Remixing was one of my favorite things to do from 2004 till last year. I submitted several remixes to the panel and all got rejected. I figured i could improve as long as i kept trying. I participated in a few PRC's, remix-projects and submitted tracks to the panel.

I guess that didn't pay out, since the last remix i submitted was what i thought the best i could do, and it miserably failed. It got rejected in 2 simple posts, saying the same they do always: It didn't make any musical sense. The writing was messy, the progression lacked and the harmony was nowhere to be found. And here i thought it was a nice tune and a pretty good remix...

I'm almost done with my rant, bare with me for a little bit longer.
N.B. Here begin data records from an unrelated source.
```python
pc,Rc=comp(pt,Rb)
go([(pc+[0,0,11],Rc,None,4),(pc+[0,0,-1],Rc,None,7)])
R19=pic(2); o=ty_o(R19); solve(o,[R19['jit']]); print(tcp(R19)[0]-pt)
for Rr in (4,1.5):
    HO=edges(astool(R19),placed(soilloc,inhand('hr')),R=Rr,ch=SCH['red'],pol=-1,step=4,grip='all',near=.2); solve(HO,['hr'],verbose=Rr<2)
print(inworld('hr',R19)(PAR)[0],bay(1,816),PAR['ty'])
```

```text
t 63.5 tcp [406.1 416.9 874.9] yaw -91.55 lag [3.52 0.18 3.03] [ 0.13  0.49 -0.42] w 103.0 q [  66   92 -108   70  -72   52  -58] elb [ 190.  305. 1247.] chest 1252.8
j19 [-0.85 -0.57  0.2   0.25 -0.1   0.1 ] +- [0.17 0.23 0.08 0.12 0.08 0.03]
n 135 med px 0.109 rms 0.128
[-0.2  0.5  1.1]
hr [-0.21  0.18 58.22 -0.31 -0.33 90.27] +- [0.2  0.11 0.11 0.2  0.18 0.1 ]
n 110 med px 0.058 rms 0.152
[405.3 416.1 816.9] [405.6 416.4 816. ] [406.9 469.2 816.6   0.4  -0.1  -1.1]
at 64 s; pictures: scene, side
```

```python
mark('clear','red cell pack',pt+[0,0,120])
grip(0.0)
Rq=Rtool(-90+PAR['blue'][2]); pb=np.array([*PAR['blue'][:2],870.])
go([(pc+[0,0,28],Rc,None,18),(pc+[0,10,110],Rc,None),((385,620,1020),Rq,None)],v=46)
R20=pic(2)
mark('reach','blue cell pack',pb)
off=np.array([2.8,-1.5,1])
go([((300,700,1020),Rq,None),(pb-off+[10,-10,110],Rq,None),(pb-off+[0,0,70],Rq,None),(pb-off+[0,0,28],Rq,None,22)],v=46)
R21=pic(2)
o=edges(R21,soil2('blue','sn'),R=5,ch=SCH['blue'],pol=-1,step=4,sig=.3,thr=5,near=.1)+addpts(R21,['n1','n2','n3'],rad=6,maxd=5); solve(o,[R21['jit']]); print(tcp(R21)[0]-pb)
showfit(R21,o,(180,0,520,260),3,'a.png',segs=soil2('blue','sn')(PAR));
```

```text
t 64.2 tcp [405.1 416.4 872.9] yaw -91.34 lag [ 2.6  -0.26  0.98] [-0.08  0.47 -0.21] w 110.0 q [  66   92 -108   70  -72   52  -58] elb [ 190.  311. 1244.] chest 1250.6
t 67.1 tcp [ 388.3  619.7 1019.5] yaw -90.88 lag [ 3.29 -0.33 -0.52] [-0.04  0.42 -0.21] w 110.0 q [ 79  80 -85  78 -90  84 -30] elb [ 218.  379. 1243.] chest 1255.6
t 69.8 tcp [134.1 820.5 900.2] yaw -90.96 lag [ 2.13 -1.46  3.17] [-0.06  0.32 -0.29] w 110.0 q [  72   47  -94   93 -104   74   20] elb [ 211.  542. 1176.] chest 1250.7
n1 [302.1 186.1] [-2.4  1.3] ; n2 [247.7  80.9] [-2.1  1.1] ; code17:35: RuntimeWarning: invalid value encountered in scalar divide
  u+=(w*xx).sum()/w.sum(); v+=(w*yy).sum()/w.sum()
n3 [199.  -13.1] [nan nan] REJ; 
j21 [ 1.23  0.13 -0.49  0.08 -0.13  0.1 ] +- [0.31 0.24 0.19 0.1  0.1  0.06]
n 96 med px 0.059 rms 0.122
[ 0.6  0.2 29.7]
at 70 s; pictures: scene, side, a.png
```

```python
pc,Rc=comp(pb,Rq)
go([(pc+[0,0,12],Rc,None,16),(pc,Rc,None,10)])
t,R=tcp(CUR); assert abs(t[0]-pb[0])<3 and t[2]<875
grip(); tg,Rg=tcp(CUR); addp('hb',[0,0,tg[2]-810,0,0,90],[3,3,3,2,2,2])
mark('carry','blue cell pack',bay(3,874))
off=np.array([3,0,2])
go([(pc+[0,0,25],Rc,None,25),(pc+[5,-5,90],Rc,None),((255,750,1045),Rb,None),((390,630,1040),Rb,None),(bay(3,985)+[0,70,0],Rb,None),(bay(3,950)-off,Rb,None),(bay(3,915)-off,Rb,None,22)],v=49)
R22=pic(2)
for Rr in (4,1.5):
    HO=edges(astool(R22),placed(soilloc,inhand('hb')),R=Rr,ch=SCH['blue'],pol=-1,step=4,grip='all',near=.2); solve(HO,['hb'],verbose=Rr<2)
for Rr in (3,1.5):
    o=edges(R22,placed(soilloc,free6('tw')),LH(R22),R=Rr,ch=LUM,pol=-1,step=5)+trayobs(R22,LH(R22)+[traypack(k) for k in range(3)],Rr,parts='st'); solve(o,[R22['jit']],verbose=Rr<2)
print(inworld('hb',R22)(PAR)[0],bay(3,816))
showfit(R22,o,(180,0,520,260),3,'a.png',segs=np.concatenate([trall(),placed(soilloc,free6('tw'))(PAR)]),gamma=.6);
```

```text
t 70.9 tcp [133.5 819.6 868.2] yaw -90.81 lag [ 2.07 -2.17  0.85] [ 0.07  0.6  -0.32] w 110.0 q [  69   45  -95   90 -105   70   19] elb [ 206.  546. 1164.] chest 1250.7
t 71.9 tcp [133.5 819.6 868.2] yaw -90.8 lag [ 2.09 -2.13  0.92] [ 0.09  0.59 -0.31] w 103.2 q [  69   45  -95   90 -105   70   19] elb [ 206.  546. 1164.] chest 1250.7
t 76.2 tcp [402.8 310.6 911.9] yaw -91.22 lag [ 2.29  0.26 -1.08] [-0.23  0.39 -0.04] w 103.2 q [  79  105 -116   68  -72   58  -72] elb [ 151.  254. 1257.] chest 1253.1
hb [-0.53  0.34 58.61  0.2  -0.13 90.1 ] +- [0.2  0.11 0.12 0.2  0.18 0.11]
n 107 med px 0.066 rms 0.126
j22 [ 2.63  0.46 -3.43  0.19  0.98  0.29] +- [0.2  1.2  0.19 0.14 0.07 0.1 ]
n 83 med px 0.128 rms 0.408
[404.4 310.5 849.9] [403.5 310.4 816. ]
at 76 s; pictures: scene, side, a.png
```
I really really really want to (re)mix and i really appreciate all the feedback i got from others. I just don't know what i'm doing wrong. I tried copying styles from professionals, but then i got alot of bad feedback saying it was too "cheesy". FYI, i do alot of trance and techno stuff and generally it's style isn't too appreciated. for example: I did a small contest with another remixer (Ambient) on this site. We took the same source tune and we chose the same genre. We'd see who got the best results. It was partially a collab, since we helped each other on the go. Finally we submitted both tracks and waited for them to be judged. Ambient got a killer track and got it accepted. Gratz on getting it YES'd btw. Mine got killed off.

Consider this as my last cry for help. I actually don't have time to do any mixing, but with the right motivation i think i could try again.

I hope some people can relate to this post and maybe it helps other who feel the same way.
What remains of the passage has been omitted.